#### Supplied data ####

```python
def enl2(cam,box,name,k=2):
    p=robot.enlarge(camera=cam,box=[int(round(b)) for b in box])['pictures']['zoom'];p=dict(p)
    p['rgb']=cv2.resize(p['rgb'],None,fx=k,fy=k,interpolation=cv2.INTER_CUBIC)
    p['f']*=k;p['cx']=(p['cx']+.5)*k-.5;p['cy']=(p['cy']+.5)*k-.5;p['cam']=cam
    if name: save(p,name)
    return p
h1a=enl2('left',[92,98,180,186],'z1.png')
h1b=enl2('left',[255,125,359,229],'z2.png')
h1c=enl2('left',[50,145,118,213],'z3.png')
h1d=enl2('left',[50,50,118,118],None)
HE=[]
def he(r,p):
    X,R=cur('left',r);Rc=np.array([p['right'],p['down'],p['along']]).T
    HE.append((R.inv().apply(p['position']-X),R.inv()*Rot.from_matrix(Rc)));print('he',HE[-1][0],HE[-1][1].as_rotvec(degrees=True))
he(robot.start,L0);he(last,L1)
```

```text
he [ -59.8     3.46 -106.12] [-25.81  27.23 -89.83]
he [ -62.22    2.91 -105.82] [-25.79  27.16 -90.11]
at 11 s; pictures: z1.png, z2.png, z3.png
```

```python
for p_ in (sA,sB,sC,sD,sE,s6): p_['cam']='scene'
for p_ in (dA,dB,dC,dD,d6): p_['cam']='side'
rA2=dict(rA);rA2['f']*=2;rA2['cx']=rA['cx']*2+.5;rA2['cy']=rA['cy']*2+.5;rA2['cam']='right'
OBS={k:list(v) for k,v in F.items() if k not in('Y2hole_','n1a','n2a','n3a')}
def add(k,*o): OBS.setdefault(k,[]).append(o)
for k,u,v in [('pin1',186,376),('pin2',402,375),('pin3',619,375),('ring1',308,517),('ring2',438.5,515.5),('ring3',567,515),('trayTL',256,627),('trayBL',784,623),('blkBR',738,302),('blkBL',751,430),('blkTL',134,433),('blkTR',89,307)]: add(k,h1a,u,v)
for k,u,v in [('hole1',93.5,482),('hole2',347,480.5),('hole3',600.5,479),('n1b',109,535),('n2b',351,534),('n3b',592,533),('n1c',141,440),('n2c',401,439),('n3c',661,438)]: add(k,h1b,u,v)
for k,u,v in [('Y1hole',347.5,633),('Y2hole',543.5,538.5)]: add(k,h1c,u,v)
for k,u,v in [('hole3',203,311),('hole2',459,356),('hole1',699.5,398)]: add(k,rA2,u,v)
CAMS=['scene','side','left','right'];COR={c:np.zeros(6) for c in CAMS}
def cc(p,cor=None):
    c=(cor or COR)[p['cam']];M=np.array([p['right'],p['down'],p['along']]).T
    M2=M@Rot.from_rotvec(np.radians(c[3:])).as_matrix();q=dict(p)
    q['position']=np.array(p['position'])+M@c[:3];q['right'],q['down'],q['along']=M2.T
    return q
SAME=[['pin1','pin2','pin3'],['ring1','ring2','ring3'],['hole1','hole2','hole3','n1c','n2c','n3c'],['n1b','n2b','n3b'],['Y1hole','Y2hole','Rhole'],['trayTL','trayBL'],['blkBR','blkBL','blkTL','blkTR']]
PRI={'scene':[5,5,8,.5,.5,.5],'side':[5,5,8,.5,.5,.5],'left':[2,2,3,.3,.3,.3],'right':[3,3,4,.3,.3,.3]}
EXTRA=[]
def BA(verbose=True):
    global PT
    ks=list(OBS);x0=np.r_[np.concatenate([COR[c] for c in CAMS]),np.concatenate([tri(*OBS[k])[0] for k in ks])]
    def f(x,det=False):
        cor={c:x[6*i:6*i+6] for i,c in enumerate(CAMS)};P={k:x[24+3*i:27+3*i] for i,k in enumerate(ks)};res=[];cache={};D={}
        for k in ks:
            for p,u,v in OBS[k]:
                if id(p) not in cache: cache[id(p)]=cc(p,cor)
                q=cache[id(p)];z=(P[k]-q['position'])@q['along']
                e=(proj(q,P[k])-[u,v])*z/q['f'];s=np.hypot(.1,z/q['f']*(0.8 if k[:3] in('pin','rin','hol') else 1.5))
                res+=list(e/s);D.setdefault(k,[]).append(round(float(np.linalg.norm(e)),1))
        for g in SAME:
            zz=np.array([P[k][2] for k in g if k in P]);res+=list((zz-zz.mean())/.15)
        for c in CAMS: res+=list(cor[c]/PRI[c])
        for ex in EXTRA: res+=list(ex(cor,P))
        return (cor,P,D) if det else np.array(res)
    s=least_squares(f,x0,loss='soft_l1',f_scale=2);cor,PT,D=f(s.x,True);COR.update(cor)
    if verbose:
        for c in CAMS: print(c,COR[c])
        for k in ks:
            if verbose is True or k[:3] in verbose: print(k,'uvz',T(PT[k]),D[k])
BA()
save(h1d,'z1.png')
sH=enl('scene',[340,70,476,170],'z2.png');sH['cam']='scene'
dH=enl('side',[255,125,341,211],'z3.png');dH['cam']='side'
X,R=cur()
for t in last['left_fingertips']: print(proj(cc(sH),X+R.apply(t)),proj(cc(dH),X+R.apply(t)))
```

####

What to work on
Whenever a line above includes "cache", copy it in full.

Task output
        cor={c:x[6*i:6*i+6] for i,c in enumerate(CAMS)};P={k:x[24+3*i:27+3*i] for i,k in enumerate(ks)};res=[];cache={};D={}
                if id(p) not in cache: cache[id(p)]=cc(p,cor)
                q=cache[id(p)];z=(P[k]-q['position'])@q['along']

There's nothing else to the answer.